Revision as of 17:38, 11 August 2012


Reference

Statement of the Monty Hall problem on RosettaCode: here.
Deadline for adding to RosettaCode page: 31 Aug 2012; submitter:

Eiffel code

Here's a candidate implementation. This compiles and runs, producing output similar to this:

Staying wins 333504 times. Switching wins 666496 times.

class
	MONTY_HALL
 
create
	make
 
feature {NONE} -- Initialization
 
	make
		local
			games_count: INTEGER
		do
			create random_generator.make
			games_count := 1000000
 
			across 1 |..| games_count as game loop
				play
			end
 
			print ("Staying wins " + staying_wins.out + " times.%N")
			print ("Switching wins " + (games_count - staying_wins).out + " times.%N")
		end
 
feature -- Commands
 
	play
		local
			doors: ARRAYED_LIST [BOOLEAN]
			chosen, shown: INTEGER
		do
			create doors.make_filled (Door_count)	-- False is a goat, True is a car
			doors [next_random_door] := True	-- Put a car behind a random door
 			chosen := next_random_door	-- Pick a door, any door
 
			-- Monty selects a door which is neither the winner nor the choice
			from
				shown := next_random_door
			until
				shown /= chosen and not doors [shown]
			loop
				shown := next_random_door
			end
 
			if doors [chosen] then	-- If you would have won by staying, count it
				staying_wins := staying_wins + 1
			end
		ensure
			staying_wins_valid: staying_wins = old staying_wins or staying_wins = old staying_wins + 1
		end
 
feature {NONE} -- Implementation
 
	Door_count: INTEGER = 3
			-- The total number of doors.
 
	staying_wins: INTEGER
			-- The number of times that the strategy of staying would win.
 
	random_generator: RANDOM
			-- A random number generator for selecting doors.
 
	next_random_door: INTEGER
			-- A door chosen at random.
		do
			random_generator.forth
			Result := random_generator.item \\ Door_count + 1
		ensure
			valid_door: Result >= 1 and Result <= Door_count
		end
 
end

Comments

Note that the implementations in many other languages maintain a separate variable to count the number of switch wins.
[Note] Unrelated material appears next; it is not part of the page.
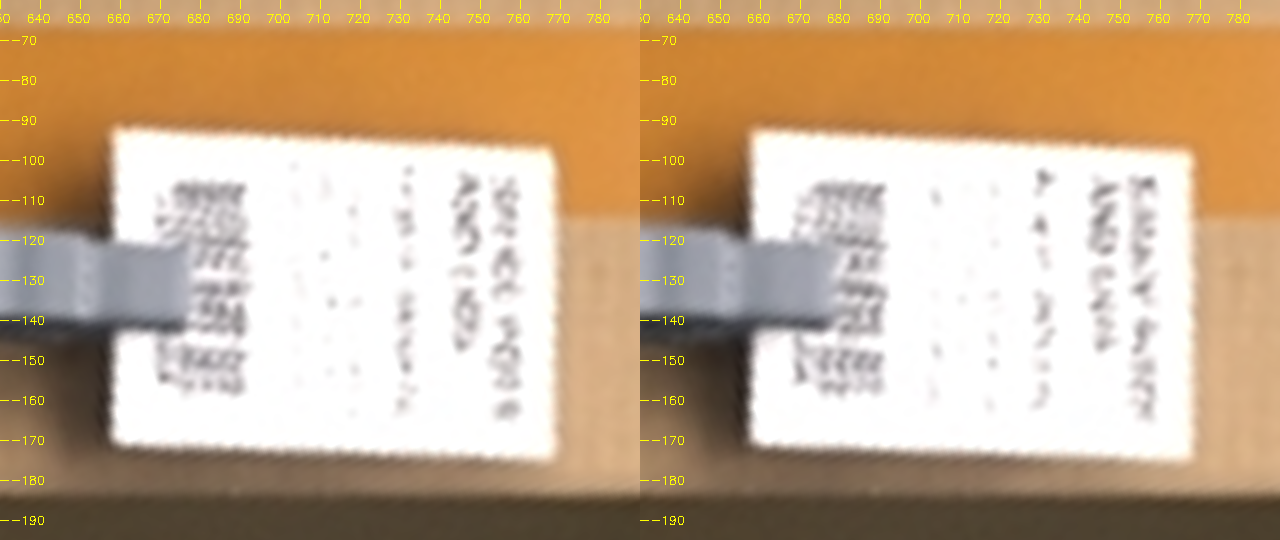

They calculate whether switching wins at each step via some funky logic that relies on zero-based array indexing, which would be inconvenient in Eiffel. But we don't need to do that at all anyway, because calculating it at each step is completely redundant: we can just do a final subtraction at the end, right?